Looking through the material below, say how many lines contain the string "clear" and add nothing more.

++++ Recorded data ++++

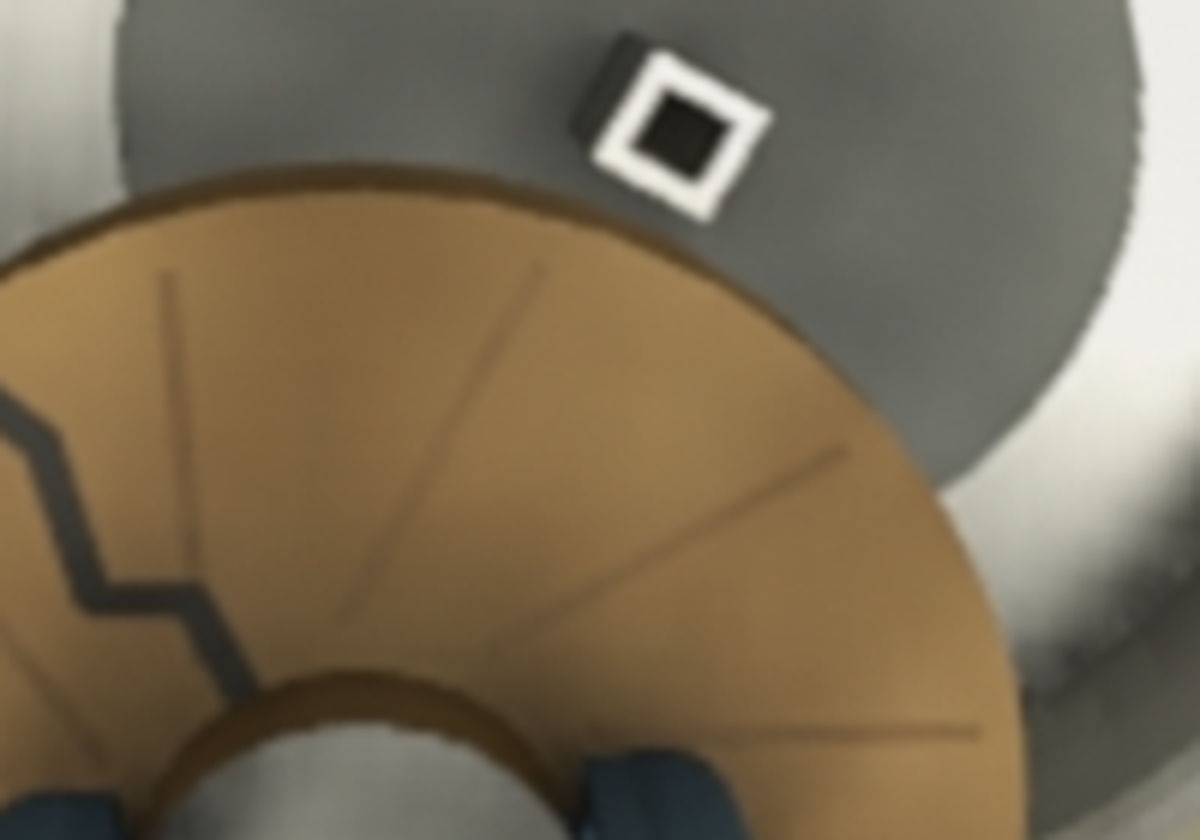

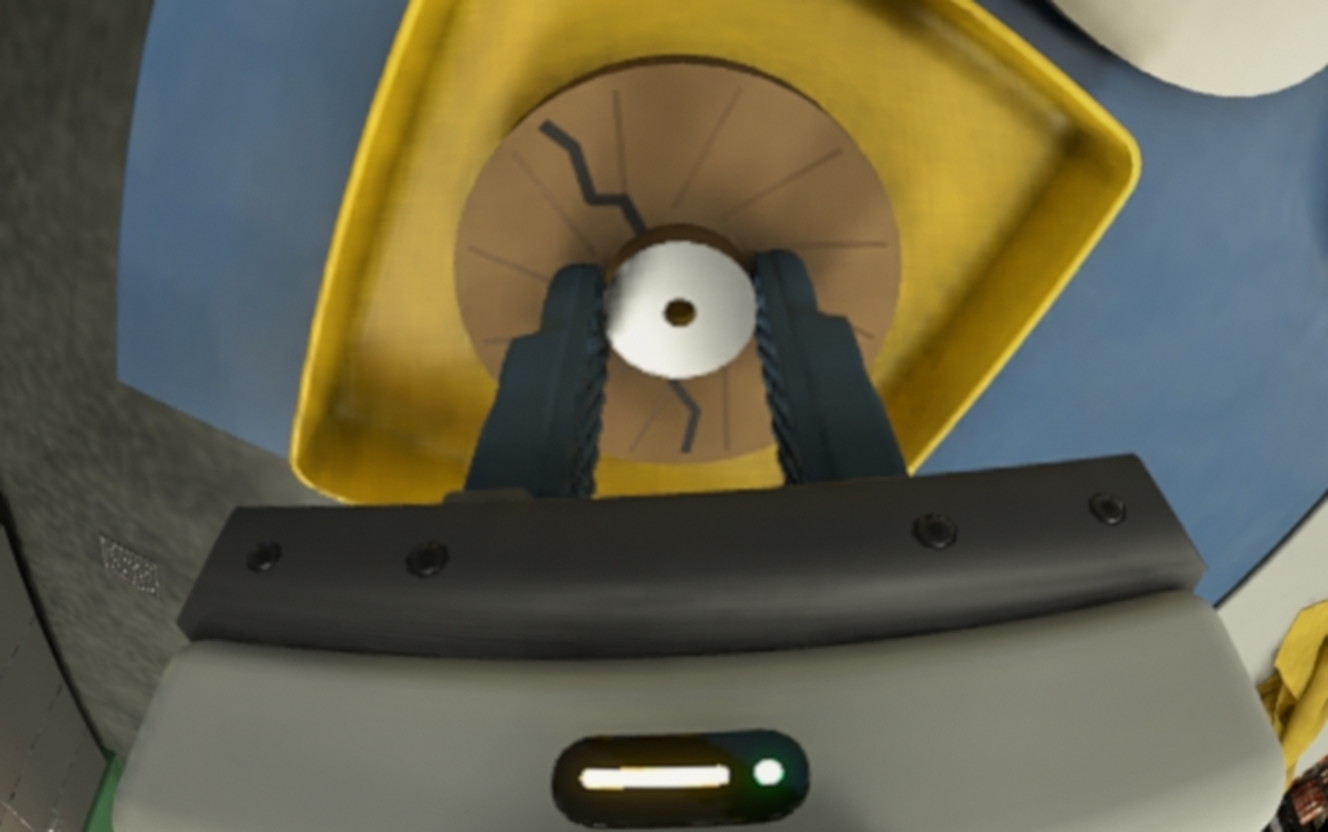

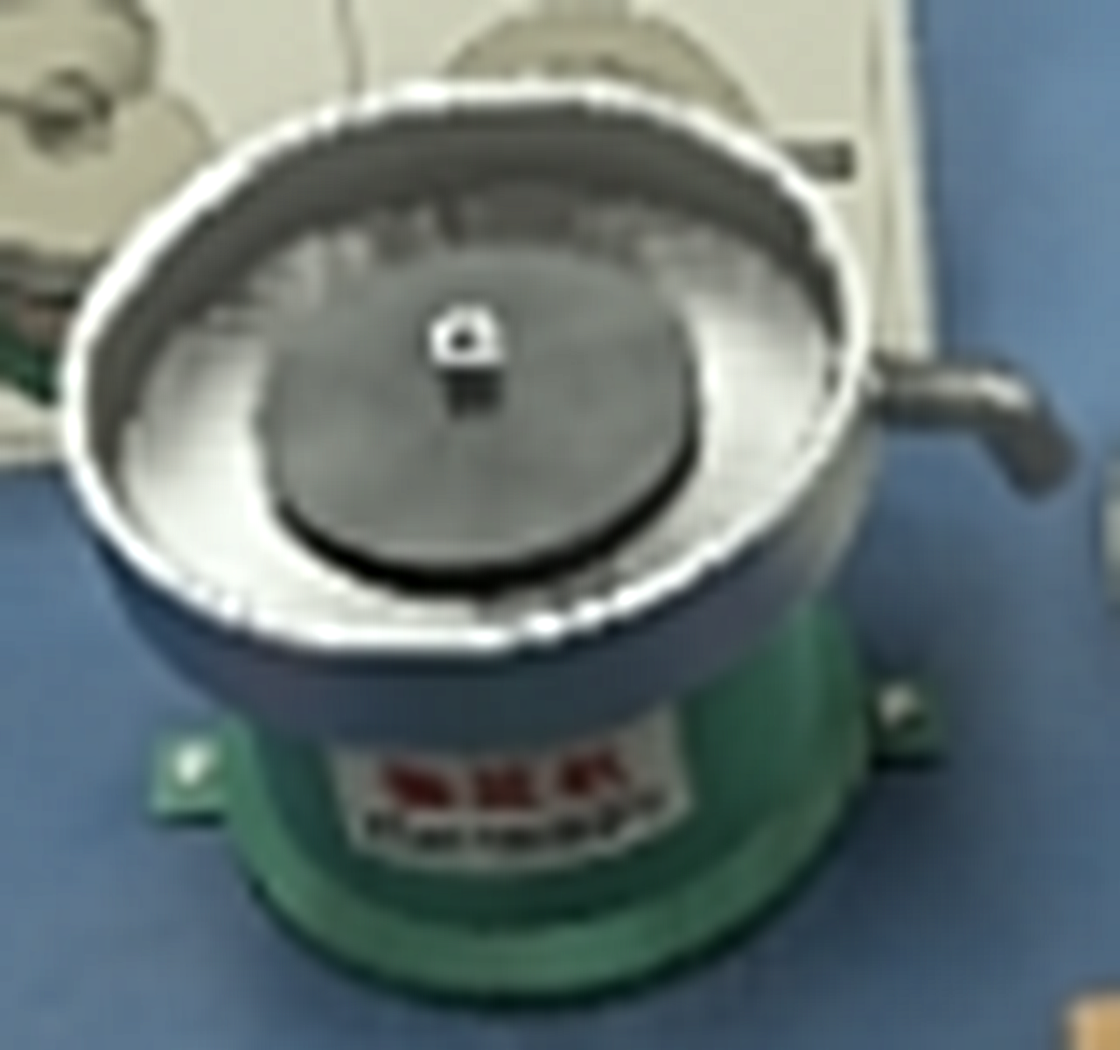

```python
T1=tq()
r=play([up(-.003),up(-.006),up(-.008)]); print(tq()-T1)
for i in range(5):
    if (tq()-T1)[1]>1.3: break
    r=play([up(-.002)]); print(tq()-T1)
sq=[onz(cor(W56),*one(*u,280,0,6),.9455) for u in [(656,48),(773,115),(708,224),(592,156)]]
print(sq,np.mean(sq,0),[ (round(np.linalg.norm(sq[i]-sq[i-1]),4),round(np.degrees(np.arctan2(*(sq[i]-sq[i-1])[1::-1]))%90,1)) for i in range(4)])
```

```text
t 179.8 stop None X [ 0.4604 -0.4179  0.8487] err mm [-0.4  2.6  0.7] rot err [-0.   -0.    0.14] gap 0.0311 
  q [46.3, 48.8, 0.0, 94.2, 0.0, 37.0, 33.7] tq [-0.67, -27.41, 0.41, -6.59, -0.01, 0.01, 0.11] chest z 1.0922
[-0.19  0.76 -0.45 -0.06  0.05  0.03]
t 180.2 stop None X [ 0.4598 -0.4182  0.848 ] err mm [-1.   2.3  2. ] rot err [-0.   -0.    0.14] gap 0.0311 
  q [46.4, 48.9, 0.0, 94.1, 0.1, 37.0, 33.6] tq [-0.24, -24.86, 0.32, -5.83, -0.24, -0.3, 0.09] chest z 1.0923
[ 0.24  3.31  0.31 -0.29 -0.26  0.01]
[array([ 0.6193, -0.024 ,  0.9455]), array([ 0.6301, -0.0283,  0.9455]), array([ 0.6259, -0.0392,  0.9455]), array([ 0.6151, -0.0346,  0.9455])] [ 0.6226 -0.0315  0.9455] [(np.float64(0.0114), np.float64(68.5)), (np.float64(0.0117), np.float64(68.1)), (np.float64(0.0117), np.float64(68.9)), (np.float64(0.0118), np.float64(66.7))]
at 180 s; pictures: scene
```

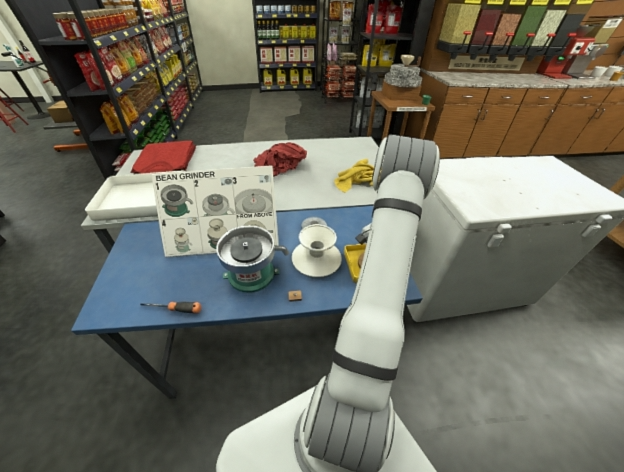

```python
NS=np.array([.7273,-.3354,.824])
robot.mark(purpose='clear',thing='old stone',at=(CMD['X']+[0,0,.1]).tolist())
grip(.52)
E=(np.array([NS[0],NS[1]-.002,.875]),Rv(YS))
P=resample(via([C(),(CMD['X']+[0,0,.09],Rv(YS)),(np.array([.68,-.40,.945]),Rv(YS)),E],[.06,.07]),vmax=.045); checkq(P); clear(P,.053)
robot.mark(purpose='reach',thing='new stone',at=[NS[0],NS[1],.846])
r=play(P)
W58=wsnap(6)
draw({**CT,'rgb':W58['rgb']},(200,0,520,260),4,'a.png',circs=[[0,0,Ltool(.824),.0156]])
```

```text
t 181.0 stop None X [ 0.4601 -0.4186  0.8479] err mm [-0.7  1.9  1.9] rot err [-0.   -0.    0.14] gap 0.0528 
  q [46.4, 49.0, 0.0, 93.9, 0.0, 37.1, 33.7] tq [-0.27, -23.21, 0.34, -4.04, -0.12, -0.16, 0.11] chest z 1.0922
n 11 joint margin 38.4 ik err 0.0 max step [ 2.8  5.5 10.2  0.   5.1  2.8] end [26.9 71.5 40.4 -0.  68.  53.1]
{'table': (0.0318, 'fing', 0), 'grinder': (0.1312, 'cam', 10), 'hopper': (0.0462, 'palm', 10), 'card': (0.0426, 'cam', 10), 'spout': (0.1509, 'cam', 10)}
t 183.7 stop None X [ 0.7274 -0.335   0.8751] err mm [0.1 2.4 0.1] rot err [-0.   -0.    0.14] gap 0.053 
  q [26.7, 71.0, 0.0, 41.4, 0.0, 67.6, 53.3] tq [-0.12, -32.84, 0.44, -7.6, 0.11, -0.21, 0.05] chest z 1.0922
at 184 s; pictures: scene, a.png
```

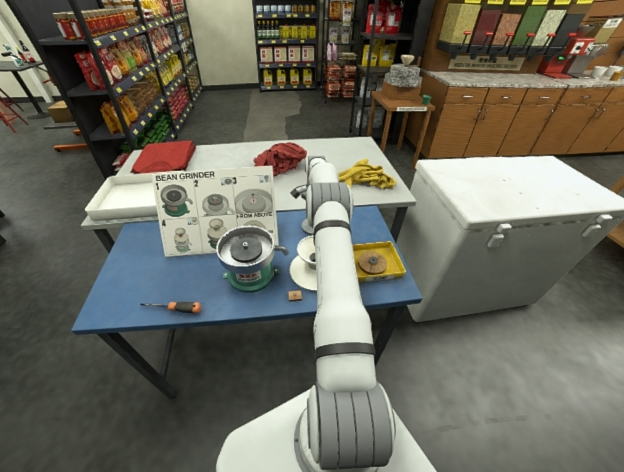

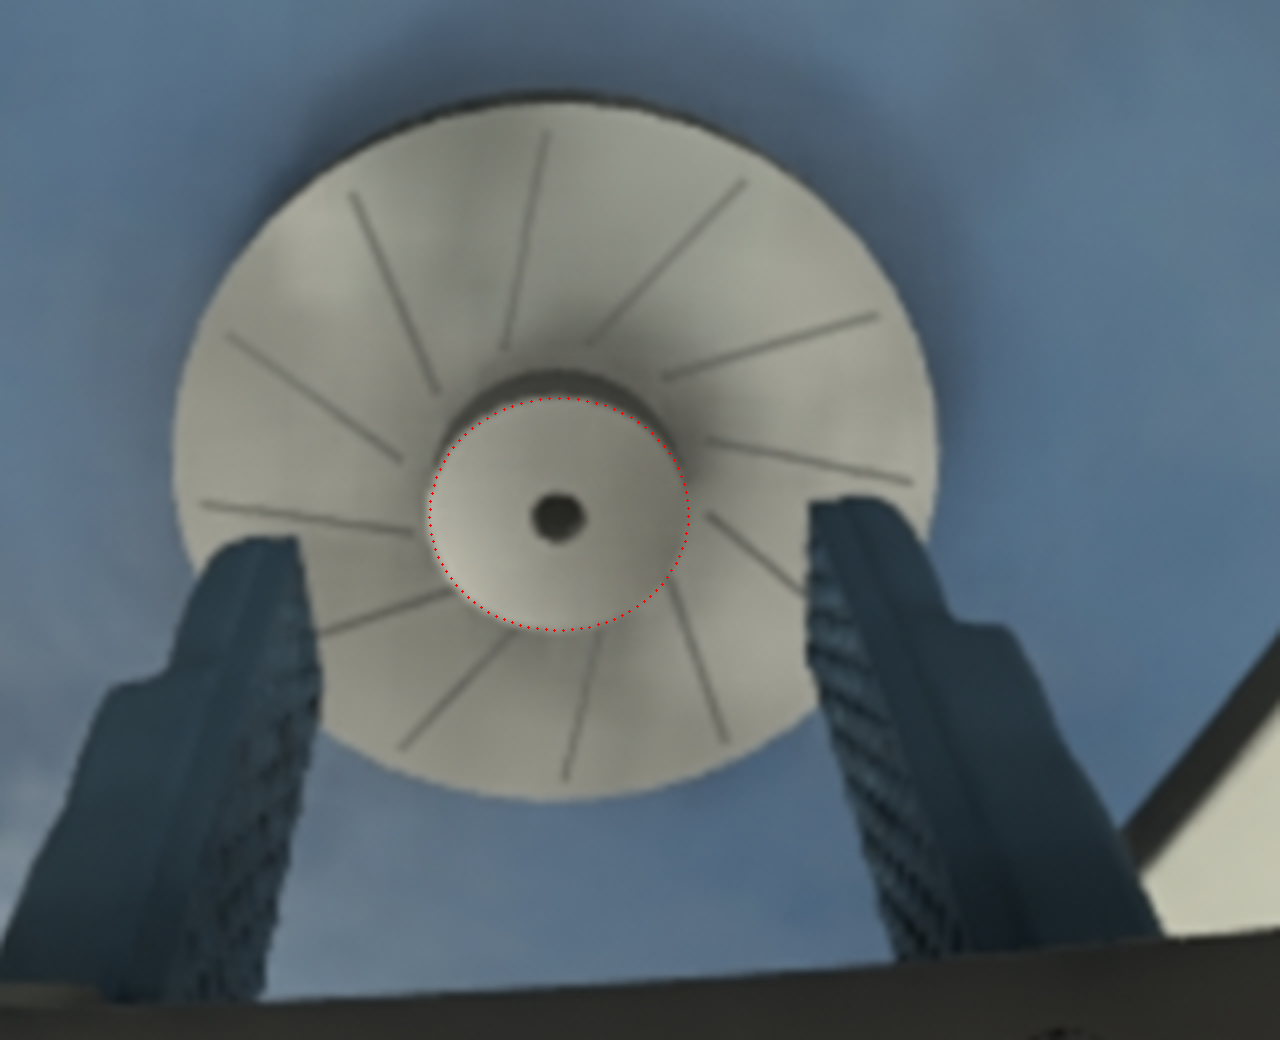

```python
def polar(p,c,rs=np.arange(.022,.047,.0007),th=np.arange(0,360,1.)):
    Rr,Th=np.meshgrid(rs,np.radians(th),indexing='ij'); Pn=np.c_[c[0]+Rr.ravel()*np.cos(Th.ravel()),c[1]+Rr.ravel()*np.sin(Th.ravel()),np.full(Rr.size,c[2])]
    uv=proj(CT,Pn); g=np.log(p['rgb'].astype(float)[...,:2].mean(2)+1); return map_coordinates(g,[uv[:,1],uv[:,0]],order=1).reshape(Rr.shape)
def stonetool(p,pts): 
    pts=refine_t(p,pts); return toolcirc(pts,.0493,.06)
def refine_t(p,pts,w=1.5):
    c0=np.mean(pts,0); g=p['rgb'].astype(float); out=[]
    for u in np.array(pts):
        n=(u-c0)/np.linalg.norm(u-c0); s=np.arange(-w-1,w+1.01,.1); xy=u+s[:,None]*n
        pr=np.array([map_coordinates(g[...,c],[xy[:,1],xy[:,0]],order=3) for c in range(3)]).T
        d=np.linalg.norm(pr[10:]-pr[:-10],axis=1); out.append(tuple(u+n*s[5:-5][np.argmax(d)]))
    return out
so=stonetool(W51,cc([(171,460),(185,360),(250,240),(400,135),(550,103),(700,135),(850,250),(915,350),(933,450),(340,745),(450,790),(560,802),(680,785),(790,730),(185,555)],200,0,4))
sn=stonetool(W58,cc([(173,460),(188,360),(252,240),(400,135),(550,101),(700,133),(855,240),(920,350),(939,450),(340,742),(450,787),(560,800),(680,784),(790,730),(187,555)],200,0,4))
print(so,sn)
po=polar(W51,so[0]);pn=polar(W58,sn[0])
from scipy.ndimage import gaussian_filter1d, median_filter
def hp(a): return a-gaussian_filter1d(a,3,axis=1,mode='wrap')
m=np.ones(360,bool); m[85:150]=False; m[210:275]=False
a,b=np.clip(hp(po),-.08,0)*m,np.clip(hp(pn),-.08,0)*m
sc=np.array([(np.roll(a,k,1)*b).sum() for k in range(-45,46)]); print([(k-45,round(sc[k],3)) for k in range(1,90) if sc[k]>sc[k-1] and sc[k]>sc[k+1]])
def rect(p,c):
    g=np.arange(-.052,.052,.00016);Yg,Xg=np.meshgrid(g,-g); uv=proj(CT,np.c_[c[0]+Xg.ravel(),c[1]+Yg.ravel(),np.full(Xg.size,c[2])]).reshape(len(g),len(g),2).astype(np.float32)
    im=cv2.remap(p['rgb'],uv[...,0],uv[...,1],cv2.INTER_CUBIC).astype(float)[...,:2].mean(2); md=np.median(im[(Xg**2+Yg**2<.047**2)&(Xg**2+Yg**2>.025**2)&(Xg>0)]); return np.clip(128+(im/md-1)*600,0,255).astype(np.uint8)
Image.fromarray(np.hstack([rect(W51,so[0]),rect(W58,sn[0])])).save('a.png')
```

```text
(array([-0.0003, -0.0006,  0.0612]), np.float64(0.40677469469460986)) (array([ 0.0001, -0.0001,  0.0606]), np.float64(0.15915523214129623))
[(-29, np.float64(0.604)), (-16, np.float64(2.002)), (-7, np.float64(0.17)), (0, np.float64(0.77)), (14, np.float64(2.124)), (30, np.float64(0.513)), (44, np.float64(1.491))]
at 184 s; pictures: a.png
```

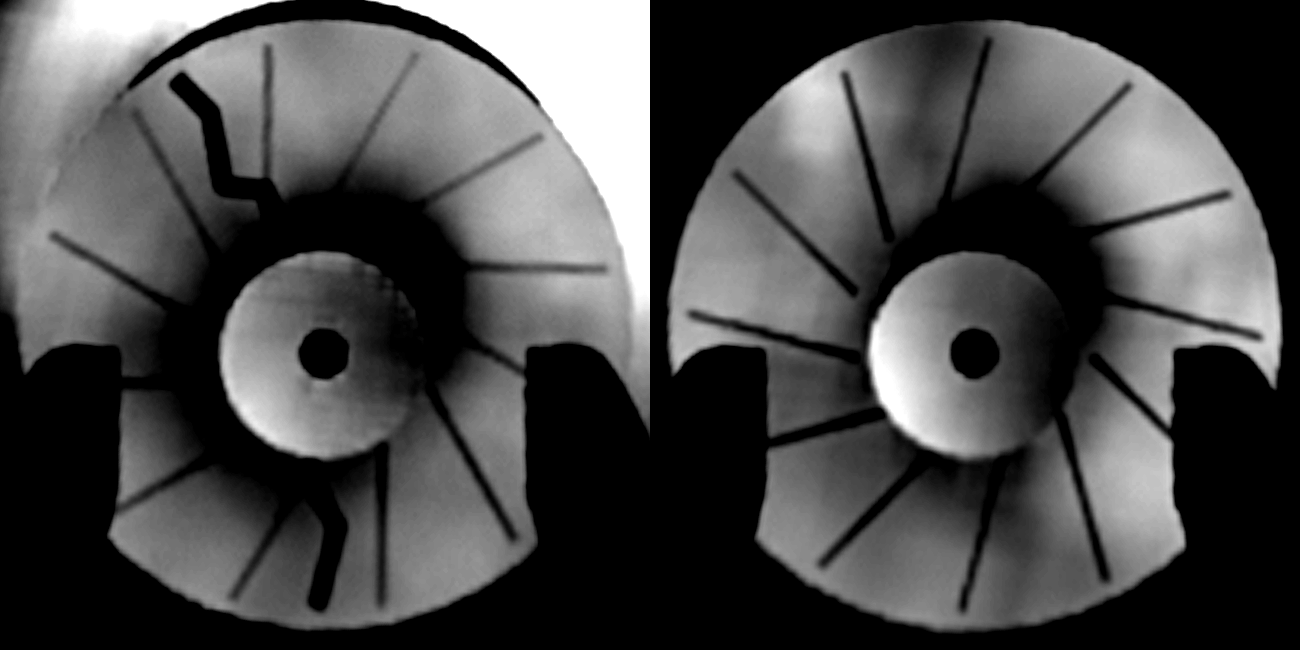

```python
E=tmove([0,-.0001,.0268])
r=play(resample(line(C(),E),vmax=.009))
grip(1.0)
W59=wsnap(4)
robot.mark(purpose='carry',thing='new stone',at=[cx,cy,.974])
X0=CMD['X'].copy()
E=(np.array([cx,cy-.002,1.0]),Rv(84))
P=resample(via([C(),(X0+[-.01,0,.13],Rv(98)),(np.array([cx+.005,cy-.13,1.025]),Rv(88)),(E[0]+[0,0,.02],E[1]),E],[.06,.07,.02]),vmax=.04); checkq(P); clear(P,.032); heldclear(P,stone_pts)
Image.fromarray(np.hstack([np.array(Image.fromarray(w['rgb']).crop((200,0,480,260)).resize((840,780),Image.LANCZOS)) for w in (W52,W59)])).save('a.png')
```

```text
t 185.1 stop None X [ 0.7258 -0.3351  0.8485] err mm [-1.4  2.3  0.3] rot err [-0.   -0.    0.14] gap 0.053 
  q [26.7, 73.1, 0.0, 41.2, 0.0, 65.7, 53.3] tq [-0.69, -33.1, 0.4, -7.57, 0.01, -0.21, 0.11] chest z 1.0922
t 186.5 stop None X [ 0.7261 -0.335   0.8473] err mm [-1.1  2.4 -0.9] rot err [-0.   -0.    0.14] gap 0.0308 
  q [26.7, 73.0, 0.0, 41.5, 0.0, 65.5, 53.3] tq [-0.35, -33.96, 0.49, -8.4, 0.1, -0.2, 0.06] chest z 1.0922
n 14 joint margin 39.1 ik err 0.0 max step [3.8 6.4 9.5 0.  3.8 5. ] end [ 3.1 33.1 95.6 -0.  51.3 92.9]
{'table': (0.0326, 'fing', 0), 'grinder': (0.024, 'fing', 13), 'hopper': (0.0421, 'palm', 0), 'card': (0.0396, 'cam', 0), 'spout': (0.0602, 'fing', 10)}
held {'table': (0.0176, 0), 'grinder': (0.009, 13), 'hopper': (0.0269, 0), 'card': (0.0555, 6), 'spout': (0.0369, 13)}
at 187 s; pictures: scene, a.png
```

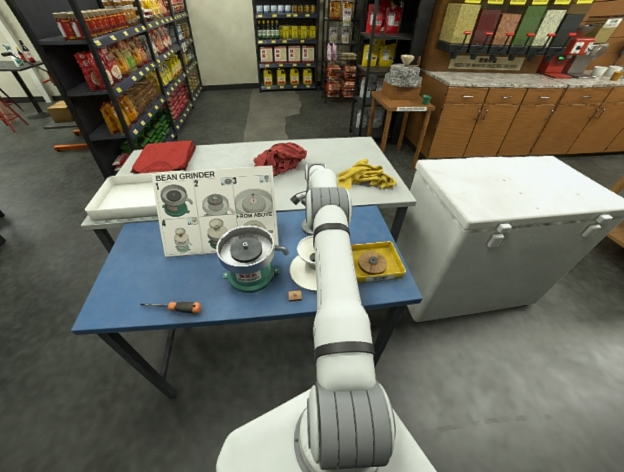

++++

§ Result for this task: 3